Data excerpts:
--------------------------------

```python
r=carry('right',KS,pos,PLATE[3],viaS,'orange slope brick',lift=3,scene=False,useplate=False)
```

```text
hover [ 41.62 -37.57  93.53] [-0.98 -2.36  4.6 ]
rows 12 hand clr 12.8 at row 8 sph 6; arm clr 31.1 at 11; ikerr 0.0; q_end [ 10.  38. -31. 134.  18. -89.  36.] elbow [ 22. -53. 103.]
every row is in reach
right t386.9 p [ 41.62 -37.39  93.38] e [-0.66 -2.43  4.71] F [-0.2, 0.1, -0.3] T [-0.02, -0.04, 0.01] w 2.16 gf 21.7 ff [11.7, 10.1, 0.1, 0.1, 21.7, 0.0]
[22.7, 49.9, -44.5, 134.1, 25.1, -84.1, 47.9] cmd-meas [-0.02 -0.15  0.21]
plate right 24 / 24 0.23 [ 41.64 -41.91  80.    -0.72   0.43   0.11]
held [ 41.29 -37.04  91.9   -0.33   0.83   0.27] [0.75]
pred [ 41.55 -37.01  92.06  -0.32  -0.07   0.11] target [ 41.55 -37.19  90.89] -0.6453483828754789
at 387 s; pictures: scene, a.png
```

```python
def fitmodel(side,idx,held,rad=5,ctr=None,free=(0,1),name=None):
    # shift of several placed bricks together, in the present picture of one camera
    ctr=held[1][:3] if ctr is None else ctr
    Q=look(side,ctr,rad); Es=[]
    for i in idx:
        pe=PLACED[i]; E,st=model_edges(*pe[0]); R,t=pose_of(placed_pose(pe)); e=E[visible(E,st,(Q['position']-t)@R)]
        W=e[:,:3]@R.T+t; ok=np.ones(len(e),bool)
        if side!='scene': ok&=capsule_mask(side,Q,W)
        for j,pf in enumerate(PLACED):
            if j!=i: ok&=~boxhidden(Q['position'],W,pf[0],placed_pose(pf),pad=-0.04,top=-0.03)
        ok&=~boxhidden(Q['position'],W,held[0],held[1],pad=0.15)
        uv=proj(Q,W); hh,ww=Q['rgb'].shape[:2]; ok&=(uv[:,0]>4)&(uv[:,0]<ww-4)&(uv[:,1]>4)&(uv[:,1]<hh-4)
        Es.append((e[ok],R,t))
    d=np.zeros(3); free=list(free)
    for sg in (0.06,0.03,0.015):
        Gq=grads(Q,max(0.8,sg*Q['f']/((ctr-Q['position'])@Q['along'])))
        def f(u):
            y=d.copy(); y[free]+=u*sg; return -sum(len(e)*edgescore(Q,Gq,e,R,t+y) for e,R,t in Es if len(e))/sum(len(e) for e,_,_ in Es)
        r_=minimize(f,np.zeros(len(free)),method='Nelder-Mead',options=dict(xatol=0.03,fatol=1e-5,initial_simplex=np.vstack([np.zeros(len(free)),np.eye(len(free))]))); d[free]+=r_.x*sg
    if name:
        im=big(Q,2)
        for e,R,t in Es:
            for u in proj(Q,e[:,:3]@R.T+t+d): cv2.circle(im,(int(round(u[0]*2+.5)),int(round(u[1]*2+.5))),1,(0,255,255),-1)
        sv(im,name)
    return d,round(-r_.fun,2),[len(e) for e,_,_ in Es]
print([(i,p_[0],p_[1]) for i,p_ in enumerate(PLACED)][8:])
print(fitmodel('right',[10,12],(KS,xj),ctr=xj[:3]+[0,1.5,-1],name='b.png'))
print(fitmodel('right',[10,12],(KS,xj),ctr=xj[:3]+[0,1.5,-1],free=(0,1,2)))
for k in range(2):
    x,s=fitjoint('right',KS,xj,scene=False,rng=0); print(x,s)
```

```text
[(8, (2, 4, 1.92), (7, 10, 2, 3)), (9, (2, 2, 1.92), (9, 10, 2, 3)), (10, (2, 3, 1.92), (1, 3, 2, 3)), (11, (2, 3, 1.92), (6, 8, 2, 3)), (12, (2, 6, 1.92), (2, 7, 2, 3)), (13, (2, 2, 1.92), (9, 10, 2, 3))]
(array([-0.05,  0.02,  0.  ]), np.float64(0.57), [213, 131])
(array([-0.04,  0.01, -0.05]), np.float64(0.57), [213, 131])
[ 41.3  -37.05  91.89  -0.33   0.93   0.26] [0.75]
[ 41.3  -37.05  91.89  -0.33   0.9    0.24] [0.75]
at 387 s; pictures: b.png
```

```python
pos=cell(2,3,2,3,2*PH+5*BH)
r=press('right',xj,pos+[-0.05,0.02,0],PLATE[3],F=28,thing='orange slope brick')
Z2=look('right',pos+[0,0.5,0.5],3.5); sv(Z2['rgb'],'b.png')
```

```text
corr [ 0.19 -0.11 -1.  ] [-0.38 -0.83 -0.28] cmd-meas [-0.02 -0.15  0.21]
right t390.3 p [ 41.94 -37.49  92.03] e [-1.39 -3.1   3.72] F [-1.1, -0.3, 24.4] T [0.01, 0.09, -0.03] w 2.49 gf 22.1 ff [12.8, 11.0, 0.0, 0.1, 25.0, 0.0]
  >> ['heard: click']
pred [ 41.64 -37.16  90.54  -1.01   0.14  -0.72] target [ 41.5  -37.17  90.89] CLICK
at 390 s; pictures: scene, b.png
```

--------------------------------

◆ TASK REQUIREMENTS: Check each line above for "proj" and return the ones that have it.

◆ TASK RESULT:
        uv=proj(Q,W); hh,ww=Q['rgb'].shape[:2]; ok&=(uv[:,0]>4)&(uv[:,0]<ww-4)&(uv[:,1]>4)&(uv[:,1]<hh-4)
            for u in proj(Q,e[:,:3]@R.T+t+d): cv2.circle(im,(int(round(u[0]*2+.5)),int(round(u[1]*2+.5))),1,(0,255,255),-1)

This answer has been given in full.